Is Not Cutting Flights As Deeply As Competitors A Brilliant Strategy Right Now? [Speculative]

Airlines are in a race to conserve cash. Forward bookings are drying up, and none have enough cash – or even assets – to continue their businesses for long without revenue.

American Airlines spent about $40 billion in 2019, so the $7 billion cash (though debt covenants restrict their use of the last $2 billion) doesn’t go very far. They say they have $10 billion in unencumbered assets, but those are almost certainly worth less in the current environment than the last time they were marked to market.

Assuming, as United does, that revenue initially drops 70% there’s not a lot of runway. That’s why airlines are running to the government for subsidies – management wants to protect their jobs and shareholders’ equity. (There’s not actually a systemic risk to the economy to be addressed, and certainly not at this point.)

The normal approach is to cut spending everywhere possible, from capital expenditures to labor. It’s harder to cut employee salaries but Delta is throttling down spend on contracting firms and consultants.
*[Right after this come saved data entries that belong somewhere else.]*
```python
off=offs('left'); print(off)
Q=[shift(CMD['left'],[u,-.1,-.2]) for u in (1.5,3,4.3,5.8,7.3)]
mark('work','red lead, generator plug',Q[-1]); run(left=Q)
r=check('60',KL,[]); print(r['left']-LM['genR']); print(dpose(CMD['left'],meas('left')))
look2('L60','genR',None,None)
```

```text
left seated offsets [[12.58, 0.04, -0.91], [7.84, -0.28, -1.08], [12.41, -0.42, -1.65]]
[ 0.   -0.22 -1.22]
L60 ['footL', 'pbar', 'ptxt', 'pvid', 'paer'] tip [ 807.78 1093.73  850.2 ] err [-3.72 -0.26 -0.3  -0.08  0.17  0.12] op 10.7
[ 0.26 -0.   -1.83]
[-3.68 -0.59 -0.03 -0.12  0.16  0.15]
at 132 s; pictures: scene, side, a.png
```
It is parking up to 300 planes.

So far flight loads haven’t been as bad as you’d expect, overall think of planes as 60% full towards the end of last week. That’s probably higher than we’ll see going forward:

  • People were rushing to get home, not knowing what the U.S. government might do next. After all the President announced a ban on flights from Europe on live television (we discovered shortly thereafter this was not true).

  • Consultants were coming home from their travel week. Many consulting firms were still working last week, but will have employees home for awhile going forward.

  • It’s spring break.

  • Forward bookings are down, with airlines reporting as many cancellations as new bookings.
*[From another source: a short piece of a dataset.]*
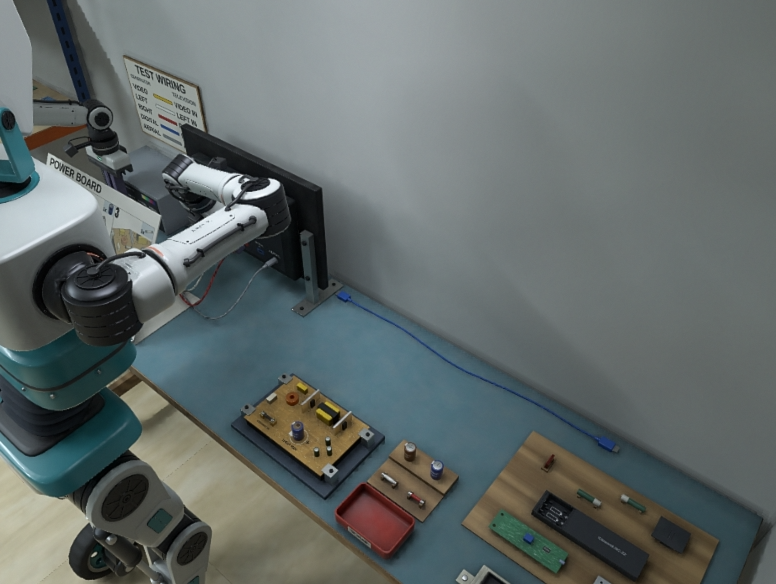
Nonetheless, airports remain open and while people are cutting down on international travel and businesses cutting down on all travel there still is travel. Would an airline that continues to operate more flights than competitors actually stand to come out ahead?

  • Many of an airline’s costs are fixed. They still own or lease their planes. As United President Scott Kirby explained two years ago to justify his expansion strategy labor costs are mostly fixed in the short run. Unless an airline furloughs employees they’ll be paying most of them.
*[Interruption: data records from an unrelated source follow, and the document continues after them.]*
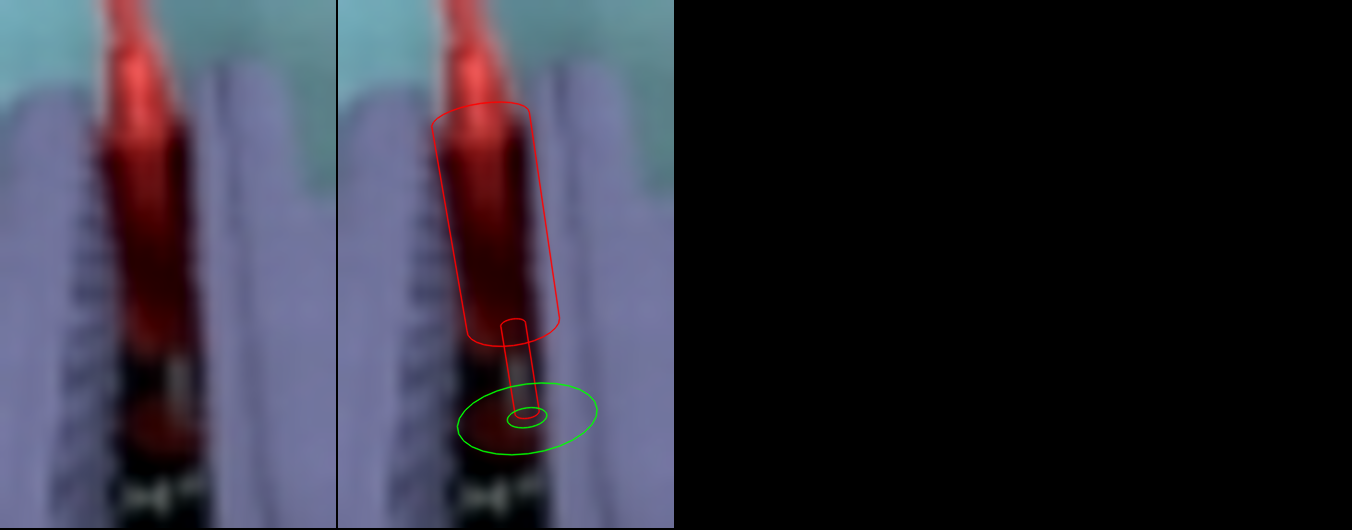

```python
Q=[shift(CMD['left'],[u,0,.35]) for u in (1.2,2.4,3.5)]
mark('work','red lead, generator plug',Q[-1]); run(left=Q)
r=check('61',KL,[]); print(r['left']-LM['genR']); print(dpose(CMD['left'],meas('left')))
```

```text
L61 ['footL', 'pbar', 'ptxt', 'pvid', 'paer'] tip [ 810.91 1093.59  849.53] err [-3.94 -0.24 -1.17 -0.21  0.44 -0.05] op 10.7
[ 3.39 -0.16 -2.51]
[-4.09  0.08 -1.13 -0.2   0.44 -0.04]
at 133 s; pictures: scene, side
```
  • Variable costs are actually down. Fuel prices are down to the low $30s per barrel. That’s a long way from $100 oil when airlines were struggling.

Will flying cover the marginal cost of a flight? Will an airline generate more revenue with planes in the air than on the ground? If everyone kept their schedule flying is almost certain to be a losing strategy. The thing to figure out now though is how much more flying than competitors is actually optimal, but betting wrong is a very risky strategy because there’s pretty much no margin for error.

About Gary Leff

Gary Leff is one of the foremost experts in the field of miles, points, and frequent business travel - a topic he has covered since 2002. Co-founder of frequent flyer community, emcee of the Freddie Awards, and named one of the "World's Top Travel Experts" by Conde' Nast Traveler (2010-Present) Gary has been a guest on most major news media, profiled in several top print publications, and published broadly on the topic of consumer loyalty. More About Gary »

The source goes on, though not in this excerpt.